Paruppu usili |
Ingredients
Beans 250 gms
Toor dhal 1 and 1/4 cup
Red chillies 5 - 6 nos as per spice level
Salt As needed
Asafoetida 2-3 pinches
Curry leaves 2 sprigs
Oil 3 - 4 tblspns
Mustard seeds 1/2 tsp
Method
1. Soak toor dhal for 20 mins in water
2. Grind it along with red chillies, salt, asafoetida ( 1 pinch), curry leaves and a portioon of salt for paruppu usili to a coarse paste by adding very little water.
3. Divide it into portions and fill it in idli plates.
4. Pressure cook it when you pressure cook rice and other stuff for that day's samayal.
5. Simultaneously wash and cut french beans as small as possible.
6. Take a stir fry pan, add 1.5 cups of water and add beans. Let it boil and cook for 10-15 mins until beans is cooked and soft. Add a portion of salt for beans.
7. Let it cook for 3-4 mins further and drain excess water.
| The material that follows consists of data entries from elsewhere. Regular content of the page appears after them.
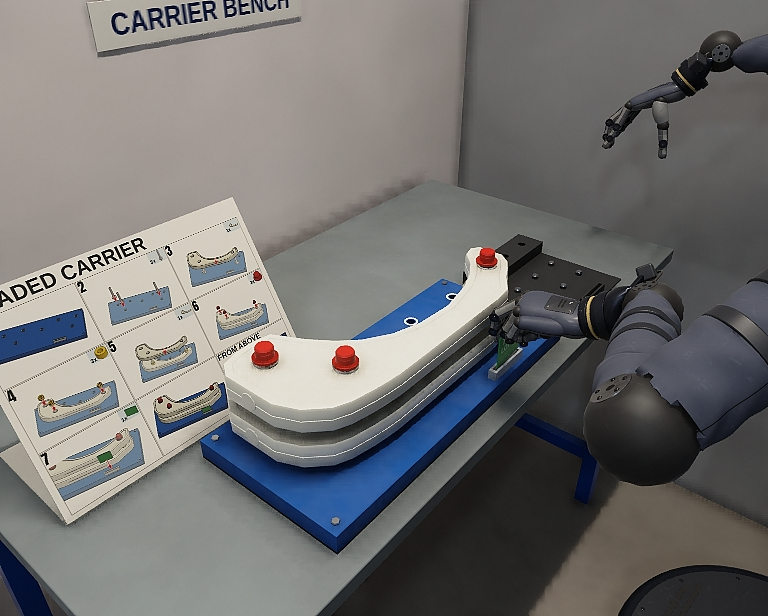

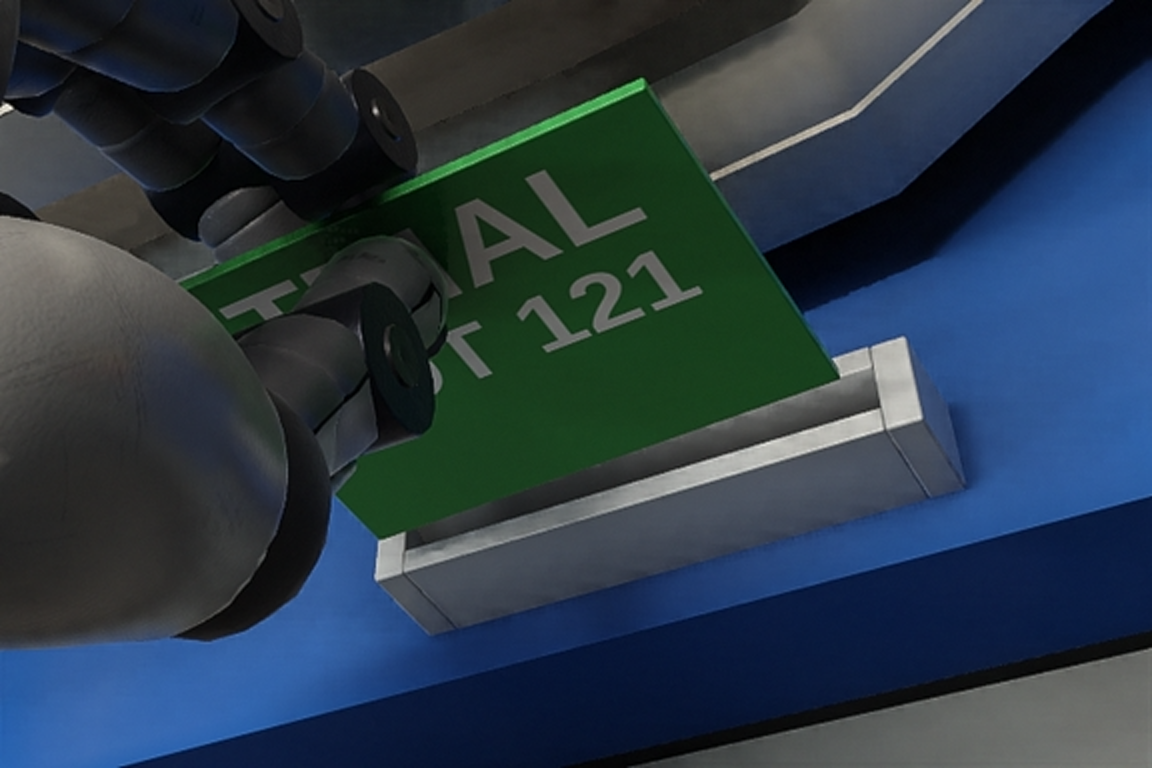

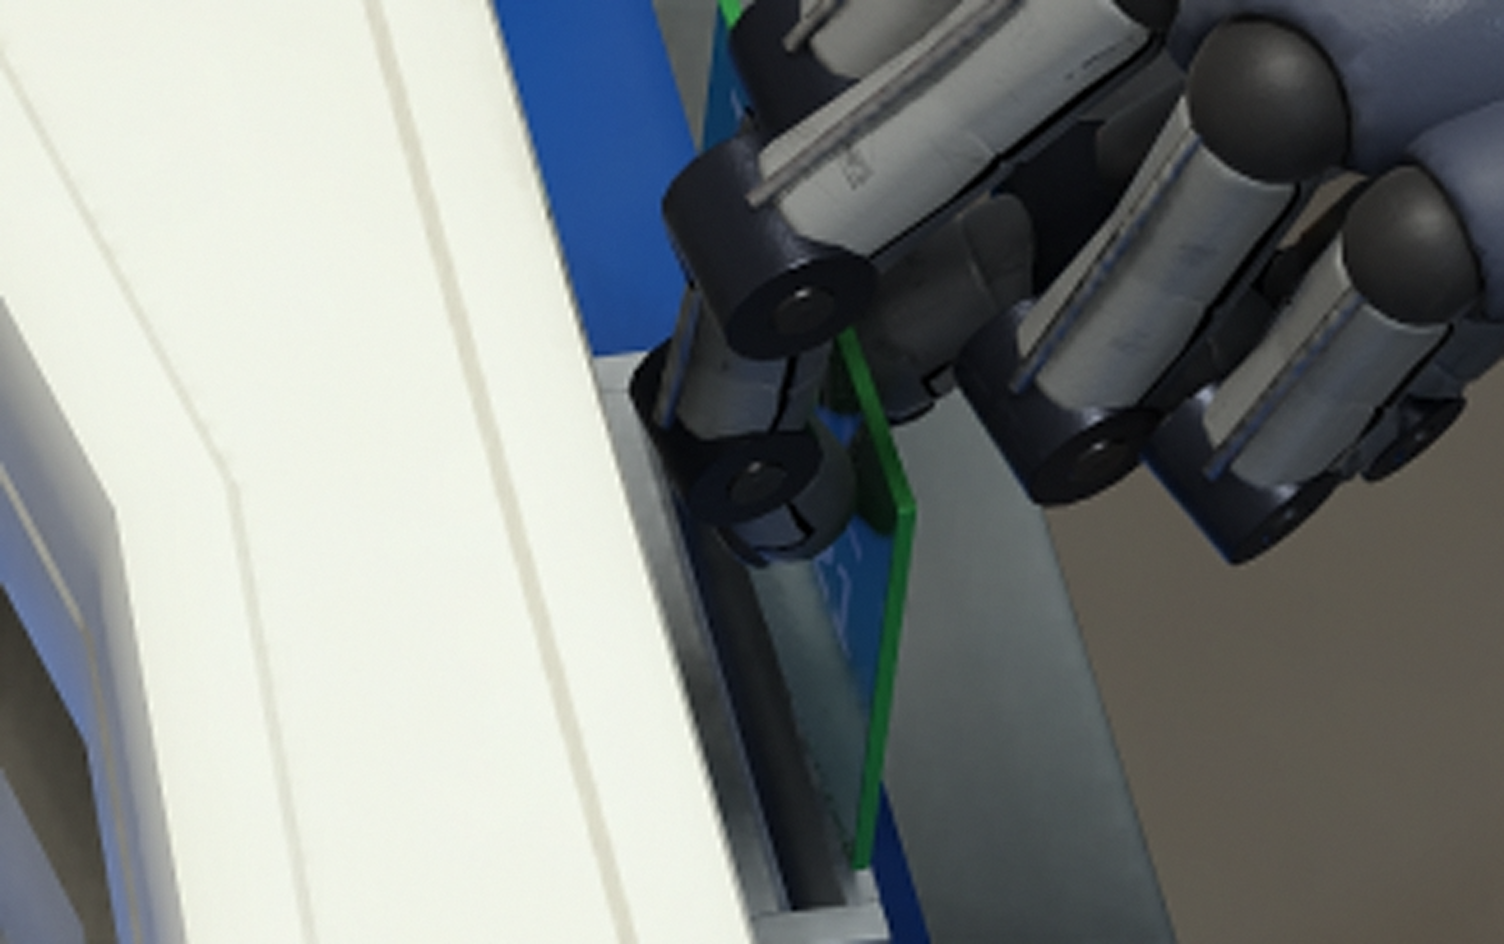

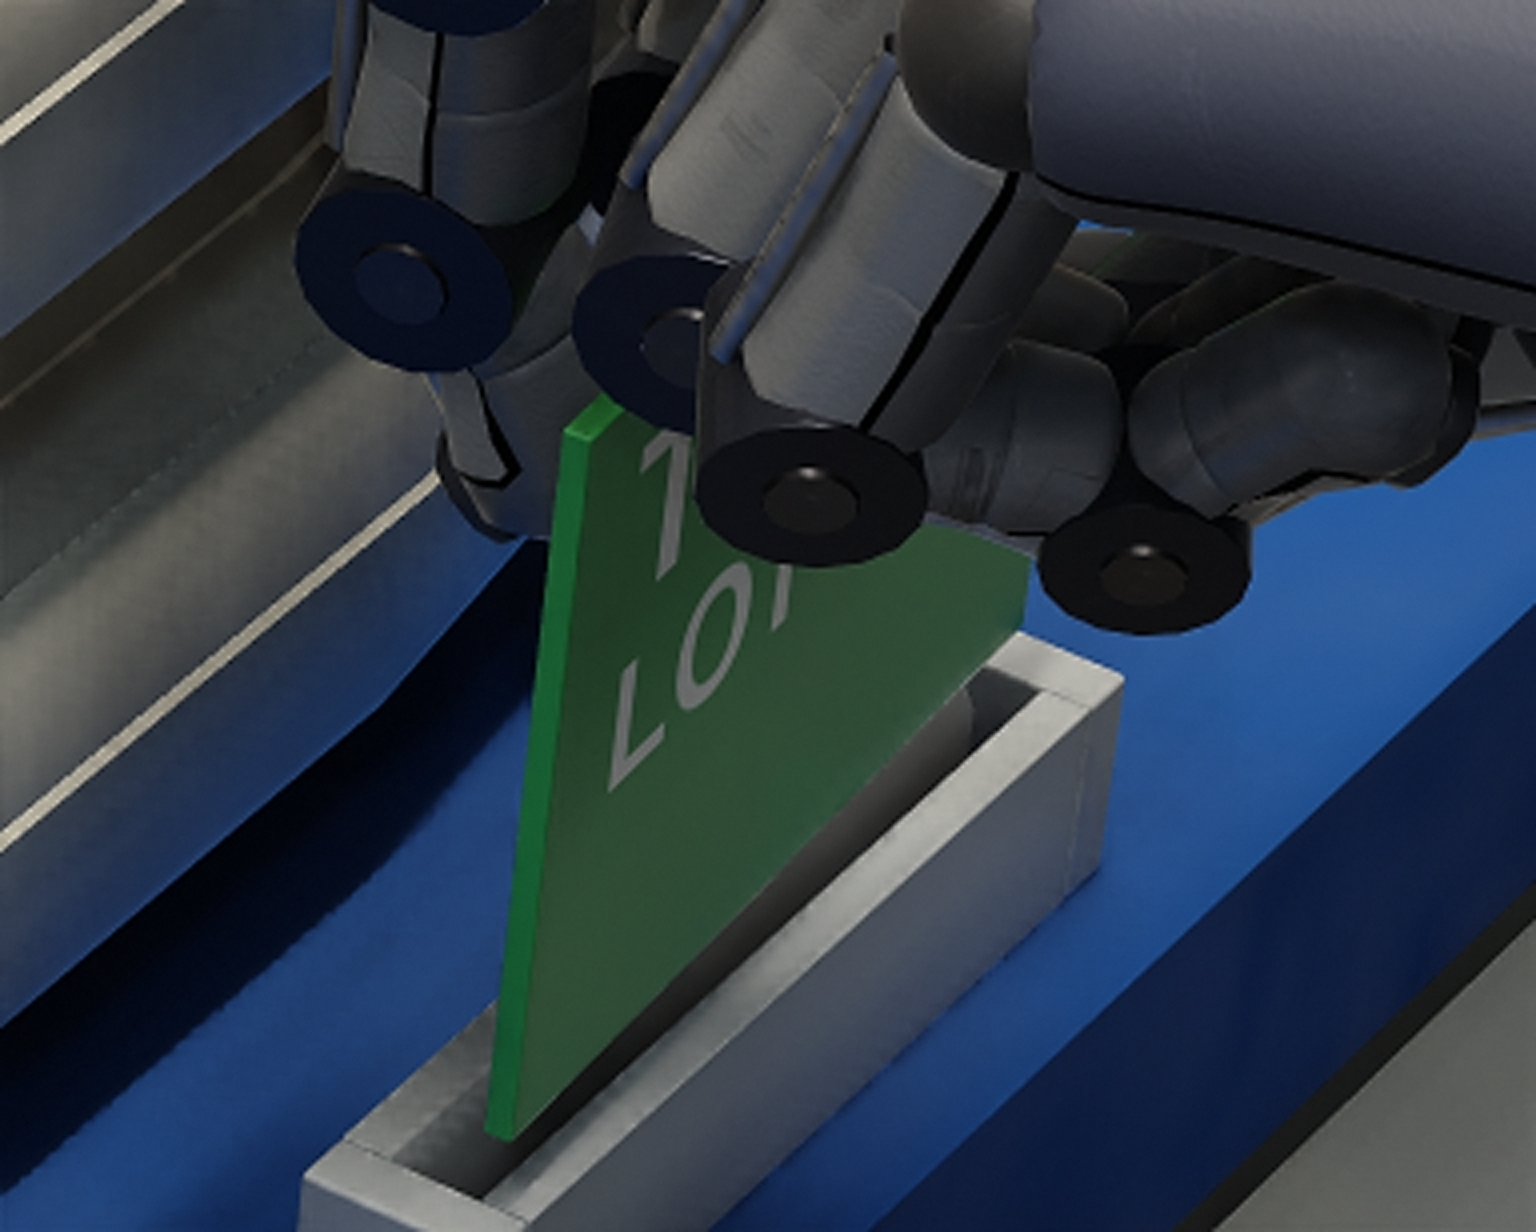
8. Take the paruppu usili adais out of the idli plates and let it cool by cutting it to pieces. After it is cooled, semi-powder either in a mixie or by mashing it between your fingers.
9. Heat a stir fry pan, add 2 tblspns of oil, add mustard seeds to splutter. Bring heat to low. Add remaining asafoetida and the semi-powdered paruppu usili. Mix well uniformly. Bring the heat to medium. Leave it for 2 mins.
10. Mix well again and leave it for 2 mins. Add the cooked drained beans and mix well. At this point add another tblspn of oil and mix well and leave it on the stove for 5 mins, mixing well every minute.
11. Add another tblspn of oil ( only if necessary), mix well and let it cook for 5 more minutes, mixing well in-between.
12. Switch off the stove and beans paruppu usili is ready to be served with vethakozhambhu rice or morkozhambu rice.